Asymptotic robustness of entanglement in noisy quantum networks and graph connectivity

TL;DR

This paper investigates how the connectivity growth in noisy quantum networks influences the persistence of genuine multipartite entanglement, establishing thresholds based on graph degree growth for robustness or separability.

Contribution

It relates graph connectivity parameters, especially degree growth, to the asymptotic robustness of entanglement in noisy quantum networks, providing new thresholds and explicit constructions.

Findings

Fast degree growth ($\,\Omega(N)$) ensures asymptotic GME robustness.

Slow degree growth ($\,o(\log N)$) leads to asymptotic biseparability.

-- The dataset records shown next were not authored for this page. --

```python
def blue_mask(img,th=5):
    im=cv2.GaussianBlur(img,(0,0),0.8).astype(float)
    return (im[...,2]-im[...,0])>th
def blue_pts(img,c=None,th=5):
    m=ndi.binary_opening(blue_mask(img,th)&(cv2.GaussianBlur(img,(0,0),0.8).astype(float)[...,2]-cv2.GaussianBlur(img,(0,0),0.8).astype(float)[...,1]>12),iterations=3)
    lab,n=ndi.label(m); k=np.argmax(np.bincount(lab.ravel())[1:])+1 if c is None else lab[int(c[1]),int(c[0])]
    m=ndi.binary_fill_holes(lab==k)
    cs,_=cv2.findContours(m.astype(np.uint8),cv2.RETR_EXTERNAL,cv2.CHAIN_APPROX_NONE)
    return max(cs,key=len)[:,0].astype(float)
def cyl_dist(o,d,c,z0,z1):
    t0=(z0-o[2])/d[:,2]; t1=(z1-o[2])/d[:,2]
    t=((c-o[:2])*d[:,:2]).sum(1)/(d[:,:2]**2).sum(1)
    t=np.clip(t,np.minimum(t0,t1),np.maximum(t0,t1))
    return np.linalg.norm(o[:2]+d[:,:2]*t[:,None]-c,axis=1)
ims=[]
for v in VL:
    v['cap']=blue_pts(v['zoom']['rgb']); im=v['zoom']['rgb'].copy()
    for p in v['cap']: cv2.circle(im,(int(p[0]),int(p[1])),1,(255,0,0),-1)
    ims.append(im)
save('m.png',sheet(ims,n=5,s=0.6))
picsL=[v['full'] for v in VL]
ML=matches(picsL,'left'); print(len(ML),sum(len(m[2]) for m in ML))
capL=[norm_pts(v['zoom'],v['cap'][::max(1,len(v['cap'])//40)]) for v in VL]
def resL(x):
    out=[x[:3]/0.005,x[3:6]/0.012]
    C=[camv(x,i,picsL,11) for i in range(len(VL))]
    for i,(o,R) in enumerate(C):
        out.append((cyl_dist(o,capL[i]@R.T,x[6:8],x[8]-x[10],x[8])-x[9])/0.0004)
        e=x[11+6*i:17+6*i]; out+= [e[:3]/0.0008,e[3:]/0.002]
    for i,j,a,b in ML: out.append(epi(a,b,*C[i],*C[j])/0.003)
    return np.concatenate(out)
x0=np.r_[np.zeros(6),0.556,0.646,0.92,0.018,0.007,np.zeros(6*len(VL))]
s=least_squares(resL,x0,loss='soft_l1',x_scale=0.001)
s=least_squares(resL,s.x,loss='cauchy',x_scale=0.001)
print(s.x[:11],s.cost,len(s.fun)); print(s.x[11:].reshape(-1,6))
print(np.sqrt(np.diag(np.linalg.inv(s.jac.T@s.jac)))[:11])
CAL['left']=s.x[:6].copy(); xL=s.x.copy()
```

Explicit constructions demonstrate the optimality of these thresholds.

Abstract

Quantum networks are promising venues for quantum information processing. This motivates the study of the entanglement properties of the particular multipartite quantum states that underpin these structures. In particular, it has been recently shown that when the links are noisy two drastically different behaviors can occur regarding the global entanglement properties of the network. While in certain configurations the network displays genuine multipartite entanglement (GME) for any system size provided the noise level is below a certain threshold, in others GME is washed out if the system size is big enough for any fixed non-zero level of noise. However, this difference has only been established considering the two extreme cases of maximally and minimally connected networks (i.e. complete graphs versus trees, respectively). In this article we investigate this question much more in depth and relate this behavior to the growth of several graph theoretic parameters that measure the connectivity of the graph sequence that codifies the structure of the network as the number of parties increases. The strongest conditions are obtained when considering the degree growth. Our main results are that a sufficiently fast degree growth (i.e. $\Omega(N)$, where $N$ is the size of the network) is sufficient for asymptotic robustness of GME, while if it is sufficiently slow (i.e. $o(\log N)$) then the network becomes asymptotically biseparable. We also present several explicit constructions related to the optimality of these results.